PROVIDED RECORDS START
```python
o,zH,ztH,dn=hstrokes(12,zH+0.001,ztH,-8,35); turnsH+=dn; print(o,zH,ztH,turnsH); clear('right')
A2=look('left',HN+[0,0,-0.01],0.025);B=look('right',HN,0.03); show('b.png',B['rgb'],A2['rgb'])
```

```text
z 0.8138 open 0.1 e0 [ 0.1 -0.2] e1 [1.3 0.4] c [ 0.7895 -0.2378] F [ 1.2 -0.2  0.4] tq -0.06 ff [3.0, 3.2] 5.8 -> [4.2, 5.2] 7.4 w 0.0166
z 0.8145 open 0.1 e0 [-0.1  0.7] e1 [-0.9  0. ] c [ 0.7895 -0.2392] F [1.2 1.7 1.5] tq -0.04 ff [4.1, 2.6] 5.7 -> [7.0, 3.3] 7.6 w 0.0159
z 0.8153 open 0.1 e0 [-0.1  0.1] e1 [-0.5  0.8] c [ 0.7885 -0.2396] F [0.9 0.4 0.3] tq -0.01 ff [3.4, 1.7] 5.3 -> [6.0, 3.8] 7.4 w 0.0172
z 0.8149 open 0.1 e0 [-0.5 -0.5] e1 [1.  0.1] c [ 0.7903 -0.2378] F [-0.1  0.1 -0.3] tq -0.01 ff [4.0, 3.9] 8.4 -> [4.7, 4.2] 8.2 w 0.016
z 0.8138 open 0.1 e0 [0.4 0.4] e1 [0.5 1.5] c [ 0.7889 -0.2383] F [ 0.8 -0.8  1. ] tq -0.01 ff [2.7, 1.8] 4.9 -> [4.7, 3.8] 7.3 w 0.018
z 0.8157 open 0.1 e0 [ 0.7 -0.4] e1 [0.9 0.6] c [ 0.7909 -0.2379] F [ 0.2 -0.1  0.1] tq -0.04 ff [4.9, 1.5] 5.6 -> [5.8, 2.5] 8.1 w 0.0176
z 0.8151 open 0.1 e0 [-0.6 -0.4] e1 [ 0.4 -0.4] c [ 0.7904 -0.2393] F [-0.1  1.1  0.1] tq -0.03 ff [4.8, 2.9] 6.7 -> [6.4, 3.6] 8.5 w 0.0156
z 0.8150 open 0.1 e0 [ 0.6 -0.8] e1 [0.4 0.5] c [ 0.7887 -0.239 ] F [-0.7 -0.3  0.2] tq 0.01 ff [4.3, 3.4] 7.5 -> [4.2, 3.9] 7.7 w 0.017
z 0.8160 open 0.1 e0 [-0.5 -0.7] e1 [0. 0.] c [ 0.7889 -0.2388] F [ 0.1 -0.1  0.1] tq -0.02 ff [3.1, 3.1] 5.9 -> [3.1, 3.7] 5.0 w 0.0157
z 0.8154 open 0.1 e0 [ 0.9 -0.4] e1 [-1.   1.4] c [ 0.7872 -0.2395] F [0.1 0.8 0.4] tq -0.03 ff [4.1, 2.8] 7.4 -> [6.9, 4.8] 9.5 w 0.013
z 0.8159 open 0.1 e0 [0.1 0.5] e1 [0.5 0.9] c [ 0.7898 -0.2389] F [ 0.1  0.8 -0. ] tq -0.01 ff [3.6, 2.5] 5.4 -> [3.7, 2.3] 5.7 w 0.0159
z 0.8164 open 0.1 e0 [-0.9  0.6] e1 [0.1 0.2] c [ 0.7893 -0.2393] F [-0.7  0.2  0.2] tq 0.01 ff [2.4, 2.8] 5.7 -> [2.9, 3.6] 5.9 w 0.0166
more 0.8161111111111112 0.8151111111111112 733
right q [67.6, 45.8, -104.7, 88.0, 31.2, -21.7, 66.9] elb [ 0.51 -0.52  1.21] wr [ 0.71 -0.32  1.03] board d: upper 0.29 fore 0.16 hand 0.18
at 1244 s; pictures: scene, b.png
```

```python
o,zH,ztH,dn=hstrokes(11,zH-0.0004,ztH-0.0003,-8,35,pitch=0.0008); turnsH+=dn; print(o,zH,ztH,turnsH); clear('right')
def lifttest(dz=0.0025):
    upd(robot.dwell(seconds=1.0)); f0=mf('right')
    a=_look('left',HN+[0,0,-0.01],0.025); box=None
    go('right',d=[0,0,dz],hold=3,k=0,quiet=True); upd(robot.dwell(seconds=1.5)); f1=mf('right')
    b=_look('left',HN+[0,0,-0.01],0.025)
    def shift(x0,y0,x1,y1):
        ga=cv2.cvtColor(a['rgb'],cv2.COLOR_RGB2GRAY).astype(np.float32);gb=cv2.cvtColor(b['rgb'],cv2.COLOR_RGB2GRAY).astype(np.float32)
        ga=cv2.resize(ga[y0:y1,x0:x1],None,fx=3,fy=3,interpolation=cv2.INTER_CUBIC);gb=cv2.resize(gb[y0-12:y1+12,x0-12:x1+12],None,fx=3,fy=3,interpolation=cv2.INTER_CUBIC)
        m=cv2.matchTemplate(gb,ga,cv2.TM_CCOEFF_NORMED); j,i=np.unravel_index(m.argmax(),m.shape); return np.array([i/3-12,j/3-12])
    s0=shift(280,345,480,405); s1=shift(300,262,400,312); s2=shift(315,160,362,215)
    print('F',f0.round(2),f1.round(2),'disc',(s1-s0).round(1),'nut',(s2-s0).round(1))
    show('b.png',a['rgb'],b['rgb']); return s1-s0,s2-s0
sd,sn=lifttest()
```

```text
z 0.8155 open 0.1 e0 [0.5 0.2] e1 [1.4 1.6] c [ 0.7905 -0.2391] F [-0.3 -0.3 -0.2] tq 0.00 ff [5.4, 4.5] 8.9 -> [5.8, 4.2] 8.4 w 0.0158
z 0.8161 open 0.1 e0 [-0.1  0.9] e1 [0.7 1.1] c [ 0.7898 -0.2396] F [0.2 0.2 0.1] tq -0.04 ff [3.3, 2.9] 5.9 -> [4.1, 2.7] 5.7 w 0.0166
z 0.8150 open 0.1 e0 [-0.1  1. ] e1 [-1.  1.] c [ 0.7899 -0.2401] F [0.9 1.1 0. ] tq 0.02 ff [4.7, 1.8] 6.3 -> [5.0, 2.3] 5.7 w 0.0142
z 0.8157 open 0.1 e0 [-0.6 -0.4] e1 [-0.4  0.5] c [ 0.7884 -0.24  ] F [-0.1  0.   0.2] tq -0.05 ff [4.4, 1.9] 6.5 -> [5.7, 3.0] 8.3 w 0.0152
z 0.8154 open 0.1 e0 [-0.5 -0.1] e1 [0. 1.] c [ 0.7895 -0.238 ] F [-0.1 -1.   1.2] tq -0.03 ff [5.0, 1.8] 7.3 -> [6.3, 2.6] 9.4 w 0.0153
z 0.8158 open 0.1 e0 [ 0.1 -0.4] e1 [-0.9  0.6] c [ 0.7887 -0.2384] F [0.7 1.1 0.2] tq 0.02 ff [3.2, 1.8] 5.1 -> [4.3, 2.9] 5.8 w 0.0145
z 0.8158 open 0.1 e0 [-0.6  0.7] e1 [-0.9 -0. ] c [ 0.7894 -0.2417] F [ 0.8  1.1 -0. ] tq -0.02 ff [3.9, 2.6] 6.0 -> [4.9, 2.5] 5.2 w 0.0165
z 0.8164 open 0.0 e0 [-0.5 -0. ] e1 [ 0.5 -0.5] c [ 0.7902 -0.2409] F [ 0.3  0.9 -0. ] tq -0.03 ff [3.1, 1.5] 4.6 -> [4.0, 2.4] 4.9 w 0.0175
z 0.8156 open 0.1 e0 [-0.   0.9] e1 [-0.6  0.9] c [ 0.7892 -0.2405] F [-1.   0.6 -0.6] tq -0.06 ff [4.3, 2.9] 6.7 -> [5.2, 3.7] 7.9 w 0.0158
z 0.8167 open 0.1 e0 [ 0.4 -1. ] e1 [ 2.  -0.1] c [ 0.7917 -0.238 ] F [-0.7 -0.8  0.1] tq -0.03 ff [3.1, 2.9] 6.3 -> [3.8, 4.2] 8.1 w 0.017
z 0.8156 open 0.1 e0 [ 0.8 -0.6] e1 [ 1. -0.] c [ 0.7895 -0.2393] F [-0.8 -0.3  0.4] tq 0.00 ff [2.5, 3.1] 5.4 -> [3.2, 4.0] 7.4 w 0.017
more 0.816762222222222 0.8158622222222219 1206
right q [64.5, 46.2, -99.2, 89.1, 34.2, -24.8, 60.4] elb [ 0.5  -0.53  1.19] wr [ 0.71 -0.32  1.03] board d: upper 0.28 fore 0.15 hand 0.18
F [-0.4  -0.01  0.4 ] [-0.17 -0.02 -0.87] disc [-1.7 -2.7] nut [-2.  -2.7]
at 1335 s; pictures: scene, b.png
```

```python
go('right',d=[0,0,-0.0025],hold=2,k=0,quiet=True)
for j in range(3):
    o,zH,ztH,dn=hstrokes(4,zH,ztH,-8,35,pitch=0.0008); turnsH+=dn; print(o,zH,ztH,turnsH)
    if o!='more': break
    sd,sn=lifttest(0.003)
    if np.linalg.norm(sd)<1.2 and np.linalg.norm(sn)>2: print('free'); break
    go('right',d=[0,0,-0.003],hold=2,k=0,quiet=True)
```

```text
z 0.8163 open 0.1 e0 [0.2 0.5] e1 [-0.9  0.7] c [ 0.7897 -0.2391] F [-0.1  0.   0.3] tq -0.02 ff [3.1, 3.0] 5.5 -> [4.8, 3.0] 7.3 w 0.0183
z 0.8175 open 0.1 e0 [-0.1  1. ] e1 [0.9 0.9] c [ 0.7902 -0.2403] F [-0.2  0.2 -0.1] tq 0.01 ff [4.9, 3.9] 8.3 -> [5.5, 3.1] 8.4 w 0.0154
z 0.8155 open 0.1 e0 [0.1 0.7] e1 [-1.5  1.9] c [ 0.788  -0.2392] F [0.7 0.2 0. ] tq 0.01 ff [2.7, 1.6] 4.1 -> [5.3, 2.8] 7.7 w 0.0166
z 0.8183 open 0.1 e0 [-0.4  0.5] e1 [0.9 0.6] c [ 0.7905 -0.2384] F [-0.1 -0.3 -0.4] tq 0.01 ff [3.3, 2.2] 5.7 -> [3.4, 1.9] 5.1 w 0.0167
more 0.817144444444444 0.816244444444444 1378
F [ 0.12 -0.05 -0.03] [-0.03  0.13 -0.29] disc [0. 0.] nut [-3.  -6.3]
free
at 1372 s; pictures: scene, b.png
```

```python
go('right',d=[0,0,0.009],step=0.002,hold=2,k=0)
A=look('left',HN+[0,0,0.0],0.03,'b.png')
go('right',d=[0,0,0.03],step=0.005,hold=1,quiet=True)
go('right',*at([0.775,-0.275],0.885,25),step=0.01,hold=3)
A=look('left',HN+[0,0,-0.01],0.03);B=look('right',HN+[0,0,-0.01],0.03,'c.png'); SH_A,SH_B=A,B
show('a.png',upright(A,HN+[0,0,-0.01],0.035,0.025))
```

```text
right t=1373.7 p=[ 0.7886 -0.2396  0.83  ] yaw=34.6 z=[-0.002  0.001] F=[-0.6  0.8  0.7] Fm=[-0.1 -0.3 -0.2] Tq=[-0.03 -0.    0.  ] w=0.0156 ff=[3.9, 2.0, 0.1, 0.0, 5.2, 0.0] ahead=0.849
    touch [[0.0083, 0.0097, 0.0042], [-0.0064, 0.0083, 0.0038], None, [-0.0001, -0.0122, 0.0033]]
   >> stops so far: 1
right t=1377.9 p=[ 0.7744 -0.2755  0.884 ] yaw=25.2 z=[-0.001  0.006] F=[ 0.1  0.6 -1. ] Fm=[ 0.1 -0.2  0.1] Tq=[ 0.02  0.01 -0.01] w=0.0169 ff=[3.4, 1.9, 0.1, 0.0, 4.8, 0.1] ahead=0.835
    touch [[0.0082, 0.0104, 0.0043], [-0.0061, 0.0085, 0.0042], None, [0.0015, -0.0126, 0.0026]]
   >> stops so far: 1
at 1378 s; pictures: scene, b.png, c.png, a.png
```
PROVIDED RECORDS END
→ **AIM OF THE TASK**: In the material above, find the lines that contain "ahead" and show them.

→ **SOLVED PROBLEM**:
right t=1373.7 p=[ 0.7886 -0.2396  0.83  ] yaw=34.6 z=[-0.002  0.001] F=[-0.6  0.8  0.7] Fm=[-0.1 -0.3 -0.2] Tq=[-0.03 -0.    0.  ] w=0.0156 ff=[3.9, 2.0, 0.1, 0.0, 5.2, 0.0] ahead=0.849
right t=1377.9 p=[ 0.7744 -0.2755  0.884 ] yaw=25.2 z=[-0.001  0.006] F=[ 0.1  0.6 -1. ] Fm=[ 0.1 -0.2  0.1] Tq=[ 0.02  0.01 -0.01] w=0.0169 ff=[3.4, 1.9, 0.1, 0.0, 4.8, 0.1] ahead=0.835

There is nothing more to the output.